With all these facts, the necessary outcome is clear: Iran cannot be left with an enrichment capability, able to produce a nuclear weapon at a time of its choosing. After this conflict, they will be more motivated than ever to have one. Trump was right to pursue that goal through negotiations, and perhaps the talks should have been given more time. Had they been, there very likely would have been a need for a crisis in the talks, backed by a credible threat of force, to have any chance of success. But Trump elected not to give Netanyahu a red light, and now we are where we are.
Israel has made impressive gains in a week of war, damaging much nuclear infrastructure and killing key scientists. That is positive progress toward the necessary outcome. But the goal has not been achieved. One way or another, the deeply buried enrichment facility at Fordow must be dismantled. There are three possibilities: an ingenuous Israeli solution using means other than aerial bombs; a U.S. bunker-busting strike using unique American capabilities; or a return to negotiations, leveraging the threat of military action, and a concession by Iran. There is still a narrow window for coercive diplomacy to produce the latter outcome. If he decides to act, Trump should make every effort to mitigate risk, protect U.S. forces and partners, and deter Iran from widening the war.

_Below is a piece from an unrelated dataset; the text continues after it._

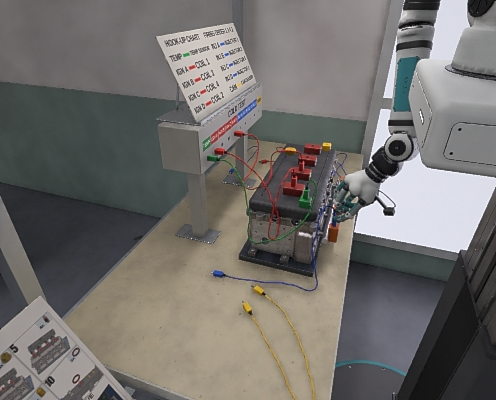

The outcome we should seek should not include regime change. The mullahs’ regime is brutal to the Iranian people and aggressive against its neighbors. But a military campaign against nuclear sites cannot execute regime change, nor control its course. If the Iranian people take matters into their hands, we should make every effort to support them.
History is a tool, not a guide. It does not replace clear-eyed confrontation of real-time choices before us.
Daniel B. Shapiro is a distinguished fellow at the Atlantic Council. He previously served a U.S. ambassador to Israel and deputy assistant secretary of defense for the Middle East.